Farewell. The Flying Pig Has Left The Building.

Steve Hynd, August 16, 2012

After four years on the Typepad site, eight years total blogging, Newshoggers is closing it's doors today. We've been coasting the last year or so, with many of us moving on to bigger projects (Hey, Eric!) or simply running out of blogging enthusiasm, and it's time to give the old flying pig a rest.
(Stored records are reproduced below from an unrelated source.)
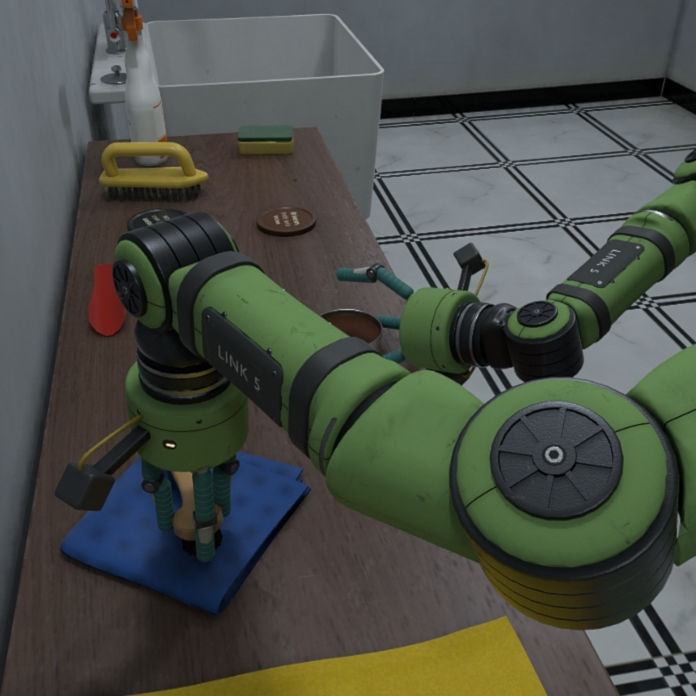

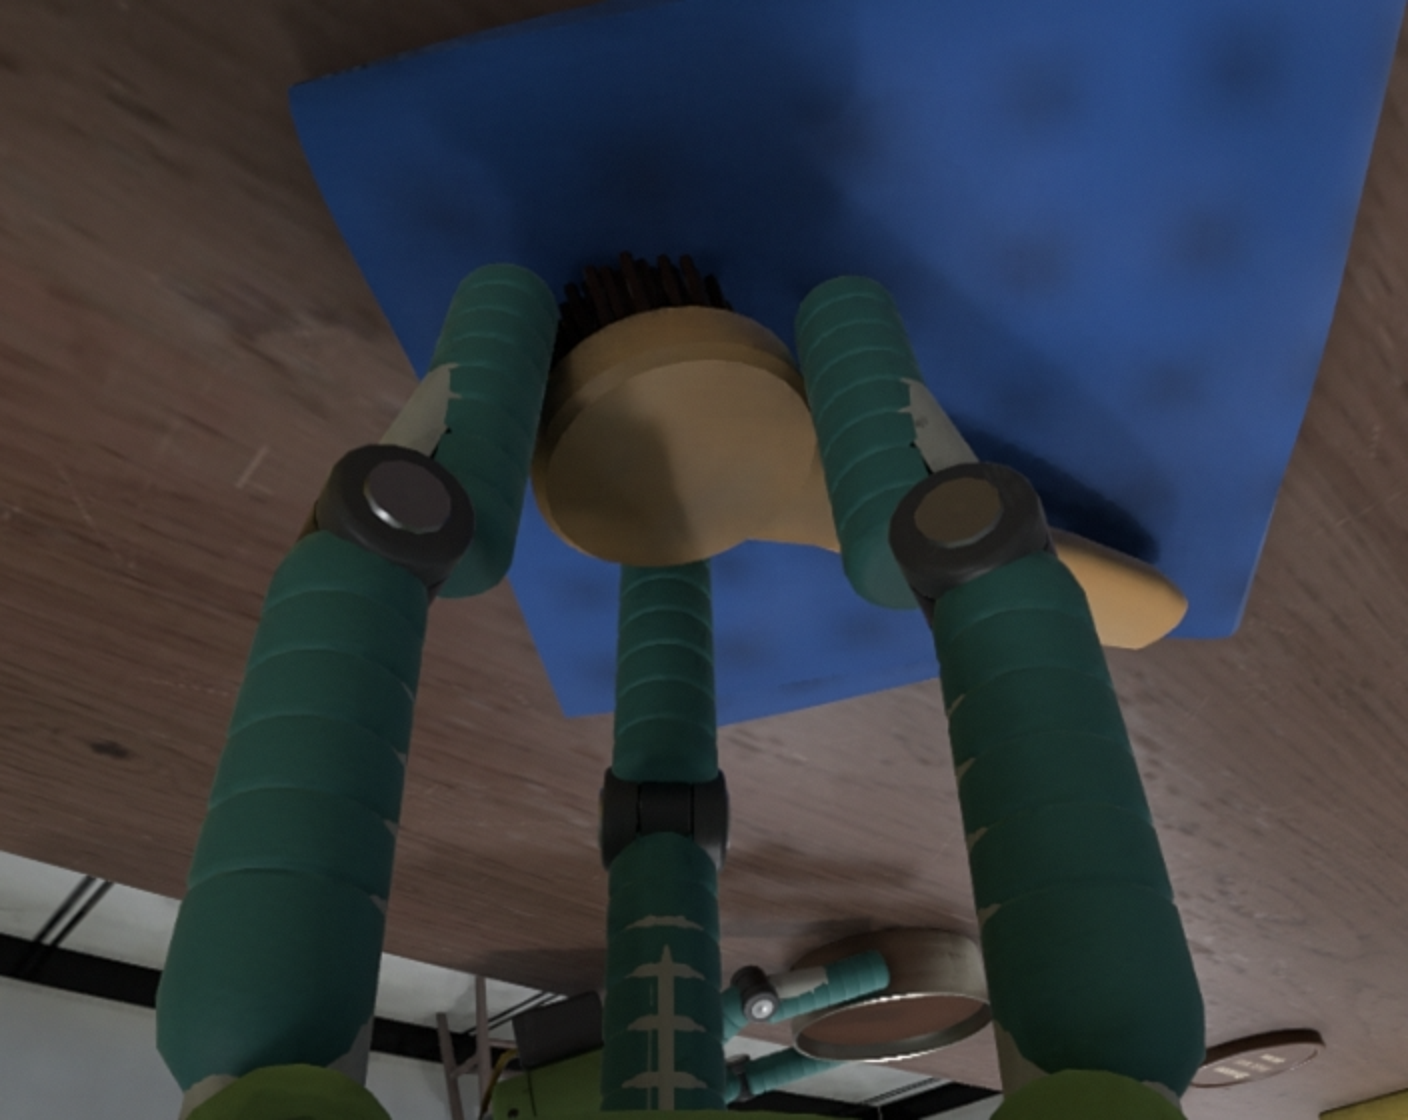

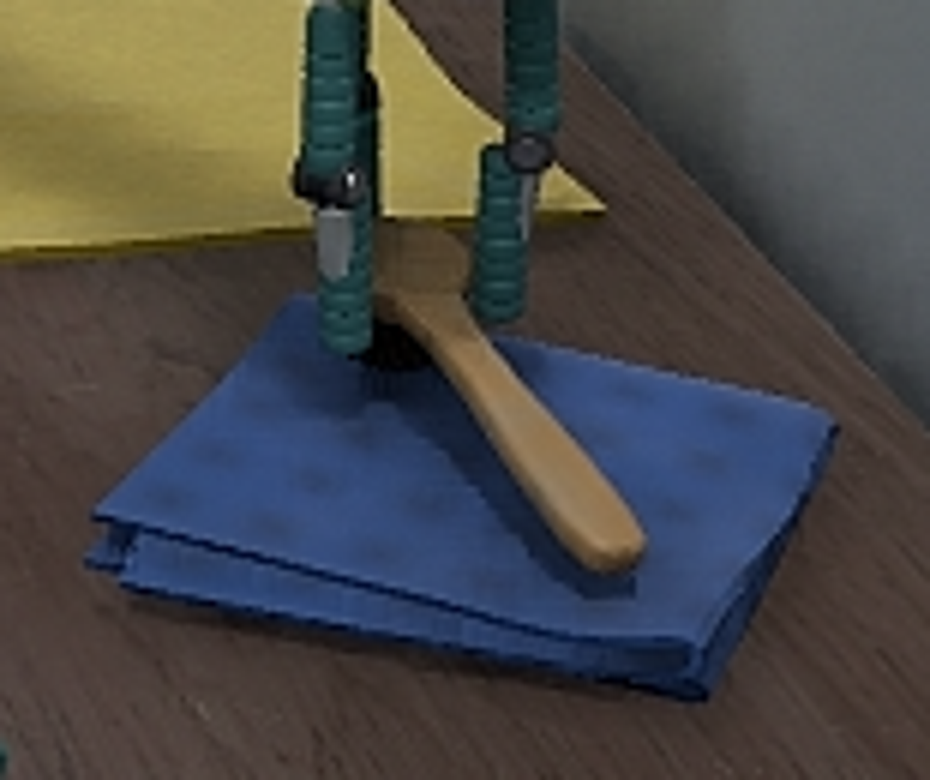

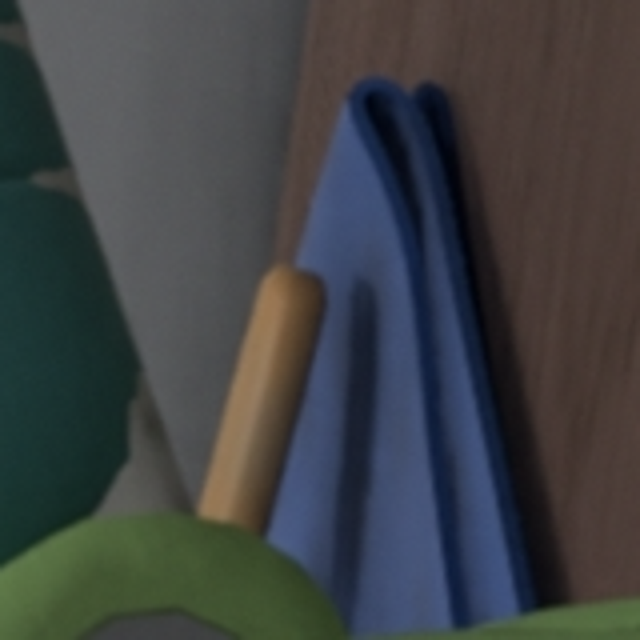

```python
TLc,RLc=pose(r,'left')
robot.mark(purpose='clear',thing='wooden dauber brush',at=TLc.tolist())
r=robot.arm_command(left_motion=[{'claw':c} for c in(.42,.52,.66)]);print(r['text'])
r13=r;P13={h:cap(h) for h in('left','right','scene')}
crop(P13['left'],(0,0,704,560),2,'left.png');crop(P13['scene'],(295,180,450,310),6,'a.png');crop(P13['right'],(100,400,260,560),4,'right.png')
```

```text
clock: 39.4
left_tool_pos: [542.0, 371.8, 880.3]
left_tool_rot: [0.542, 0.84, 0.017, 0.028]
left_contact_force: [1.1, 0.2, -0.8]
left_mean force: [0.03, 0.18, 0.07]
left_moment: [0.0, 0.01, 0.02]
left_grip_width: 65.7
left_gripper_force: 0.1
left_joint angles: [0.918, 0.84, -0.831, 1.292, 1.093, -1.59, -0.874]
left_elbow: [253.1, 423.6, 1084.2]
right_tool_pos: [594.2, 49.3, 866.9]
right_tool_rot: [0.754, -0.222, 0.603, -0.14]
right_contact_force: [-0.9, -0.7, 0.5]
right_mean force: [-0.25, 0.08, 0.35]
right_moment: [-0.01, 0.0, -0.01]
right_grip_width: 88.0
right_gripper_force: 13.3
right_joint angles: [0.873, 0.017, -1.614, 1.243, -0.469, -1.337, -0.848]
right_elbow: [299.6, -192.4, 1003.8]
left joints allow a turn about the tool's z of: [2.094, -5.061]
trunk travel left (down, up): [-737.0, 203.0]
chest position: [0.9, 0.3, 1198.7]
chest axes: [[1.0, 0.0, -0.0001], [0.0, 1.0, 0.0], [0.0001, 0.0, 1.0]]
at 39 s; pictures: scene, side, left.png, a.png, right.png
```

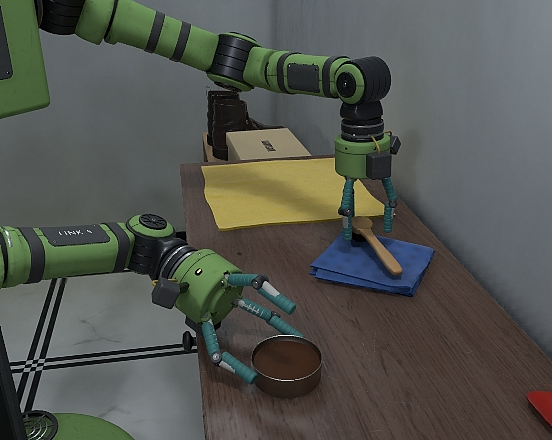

We've done okay over those eight years, although never being quite PC enough to gain wider acceptance from the partisan "party right or wrong" crowds. We like to think we moved political conversations a little, on the ever-present wish to rush to war with Iran, on the need for a real Left that isn't licking corporatist Dem boots every cycle, on America's foreign misadventures in Afghanistan and Iraq. We like to think we made a small difference while writing under that flying pig banner. We did pretty good for a bunch with no ties to big-party apparatuses or think tanks.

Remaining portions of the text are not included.